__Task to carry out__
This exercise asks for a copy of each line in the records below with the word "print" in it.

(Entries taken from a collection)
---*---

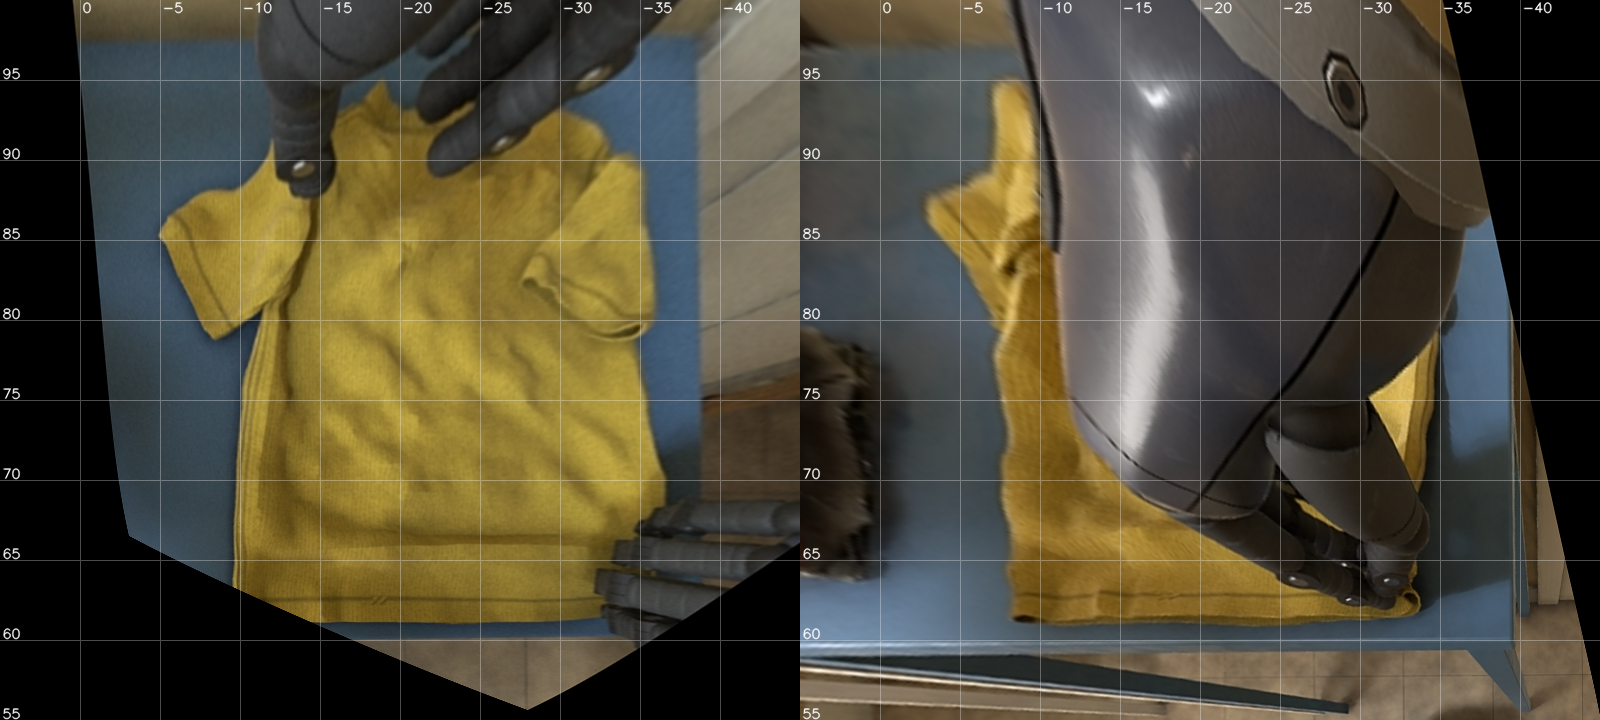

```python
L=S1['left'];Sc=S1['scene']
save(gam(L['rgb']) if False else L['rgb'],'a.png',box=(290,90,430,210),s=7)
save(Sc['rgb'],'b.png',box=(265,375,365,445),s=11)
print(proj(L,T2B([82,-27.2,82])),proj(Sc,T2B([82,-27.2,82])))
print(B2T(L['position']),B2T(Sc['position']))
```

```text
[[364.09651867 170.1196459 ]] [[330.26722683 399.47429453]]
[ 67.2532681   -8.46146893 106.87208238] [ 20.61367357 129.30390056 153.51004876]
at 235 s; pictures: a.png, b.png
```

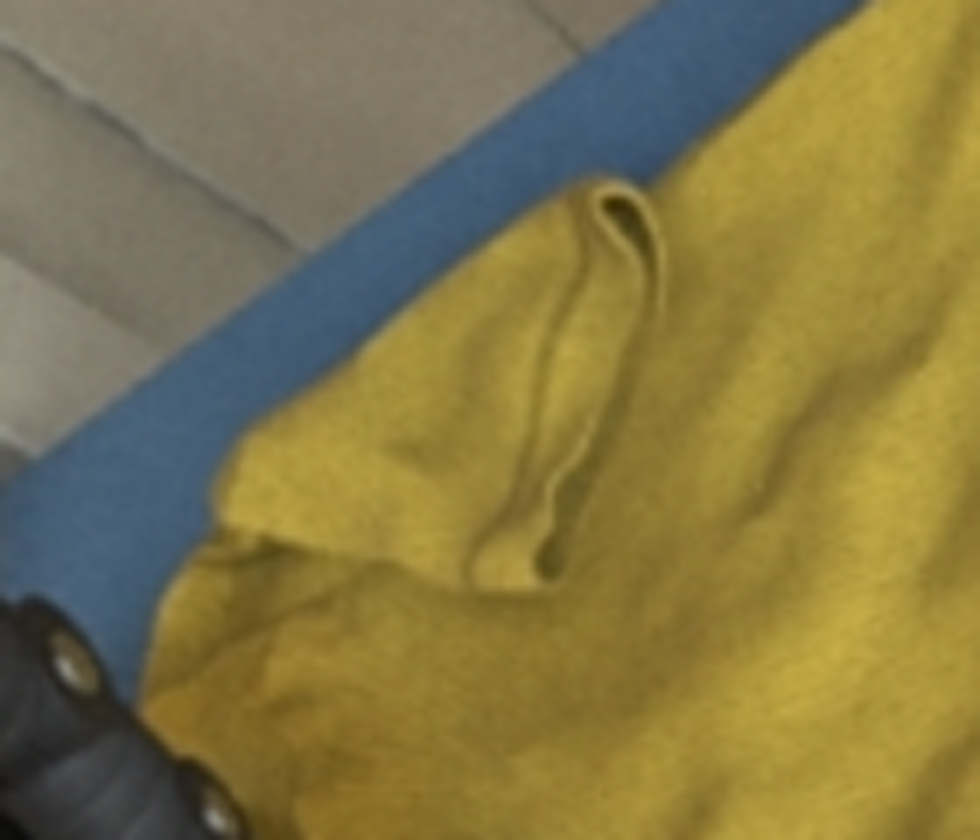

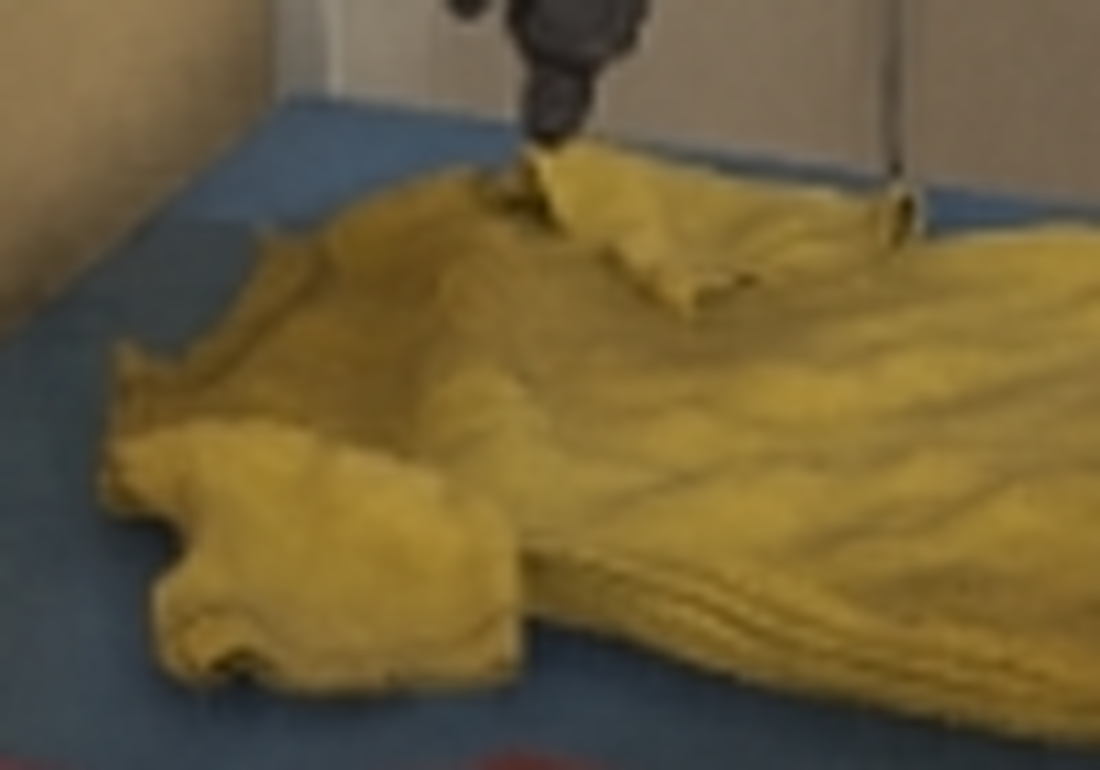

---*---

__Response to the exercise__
print(proj(L,T2B([82,-27.2,82])),proj(Sc,T2B([82,-27.2,82])))
print(B2T(L['position']),B2T(Sc['position']))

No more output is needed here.